Жоубао Бучи Жоу «Хаски и его белый кот-шицзунь»
Слэш
В процессе
NC-21
Культурный центр имени Мо Жаня
Сэтьмела Ёгорова
автор
Пэйринг и персонажи
Описание
Он - рок-звезда современной архитектуры. Его обожают студенты, а его вилла "Алый лотос" еще на стадии строительства вошла в учебники архитектурных академий. Он носит белоснежные "оксфорды" и андеркат. Он поддерживает феминистские НКО и говорит в интервью о равных правах и возможностях. Он почти никогда не вынимает наушники из ушей. И у него есть тайна. Даже от самого себя. *** "У них был сад.

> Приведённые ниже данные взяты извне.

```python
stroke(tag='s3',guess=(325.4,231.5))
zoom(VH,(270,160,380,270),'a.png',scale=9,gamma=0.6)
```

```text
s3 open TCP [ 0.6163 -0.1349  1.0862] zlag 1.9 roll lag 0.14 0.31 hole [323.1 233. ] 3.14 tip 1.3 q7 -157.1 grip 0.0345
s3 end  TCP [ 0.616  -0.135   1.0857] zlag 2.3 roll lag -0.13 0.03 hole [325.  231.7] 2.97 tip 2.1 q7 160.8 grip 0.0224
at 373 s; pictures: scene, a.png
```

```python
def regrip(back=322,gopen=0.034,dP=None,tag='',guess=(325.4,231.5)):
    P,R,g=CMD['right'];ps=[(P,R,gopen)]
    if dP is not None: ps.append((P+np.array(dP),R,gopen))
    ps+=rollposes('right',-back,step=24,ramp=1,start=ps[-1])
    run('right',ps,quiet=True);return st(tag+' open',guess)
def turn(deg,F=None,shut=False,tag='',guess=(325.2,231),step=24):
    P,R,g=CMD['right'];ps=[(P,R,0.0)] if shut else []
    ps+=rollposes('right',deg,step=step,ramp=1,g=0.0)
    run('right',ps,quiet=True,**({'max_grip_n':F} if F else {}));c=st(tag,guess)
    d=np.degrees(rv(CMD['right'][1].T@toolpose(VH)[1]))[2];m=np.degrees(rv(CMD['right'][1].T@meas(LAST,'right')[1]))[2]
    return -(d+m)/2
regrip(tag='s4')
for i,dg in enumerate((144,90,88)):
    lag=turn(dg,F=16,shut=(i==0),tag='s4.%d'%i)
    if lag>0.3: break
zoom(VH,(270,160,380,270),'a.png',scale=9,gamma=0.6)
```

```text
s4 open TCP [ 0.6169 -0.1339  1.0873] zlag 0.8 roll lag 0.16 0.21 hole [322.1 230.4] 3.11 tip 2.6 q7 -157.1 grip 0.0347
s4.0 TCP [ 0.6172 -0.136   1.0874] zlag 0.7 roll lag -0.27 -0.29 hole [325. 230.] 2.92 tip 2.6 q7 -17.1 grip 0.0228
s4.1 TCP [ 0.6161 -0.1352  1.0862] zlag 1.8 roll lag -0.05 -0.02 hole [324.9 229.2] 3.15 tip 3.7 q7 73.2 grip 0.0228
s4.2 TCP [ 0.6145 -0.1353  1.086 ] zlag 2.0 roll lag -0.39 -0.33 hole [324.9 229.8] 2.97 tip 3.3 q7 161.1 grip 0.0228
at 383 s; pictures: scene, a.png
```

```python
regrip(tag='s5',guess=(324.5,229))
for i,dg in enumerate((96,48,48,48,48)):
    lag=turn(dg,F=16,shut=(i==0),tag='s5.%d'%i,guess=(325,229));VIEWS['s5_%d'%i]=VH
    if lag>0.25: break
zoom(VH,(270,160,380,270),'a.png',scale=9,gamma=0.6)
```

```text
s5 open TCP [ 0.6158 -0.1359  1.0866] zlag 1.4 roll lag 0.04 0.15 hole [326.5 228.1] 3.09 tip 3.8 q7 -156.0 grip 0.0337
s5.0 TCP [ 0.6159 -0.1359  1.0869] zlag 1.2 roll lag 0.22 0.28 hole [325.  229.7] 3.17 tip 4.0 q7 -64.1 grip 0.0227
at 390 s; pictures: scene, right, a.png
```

В саду был лотосовый пруд"
Примечания
Источником вдохновения послужили: биография художника Фрэнсиса Бэкона, архитектура бюро MAD под руководством Ма Яньсуна, постройки деконструктивистов и Алехандро Аравены, клип Майкла Джексона на песню Billie Jean, "Венера в мехах" Леопольда фон Захер-Мазоха, "Лолита" Владимира Набокова и фильм "Пианистка" Михаэля Ханеке по одноименному роману Эльфриды Елинек.
Поделиться
Содержание Вперед

Doing Something Unholy : 2

I slip into my shoes and slide into the night,

I'm on the loose, you're in my sights.

You know it's gonna hurt you, but it's just no use,

You fall in love they always do,

And I'm waiting for the next one to fall.

I'm dressed to kill, and you know that I will,

We're dancing in the dark with my hands around your heart.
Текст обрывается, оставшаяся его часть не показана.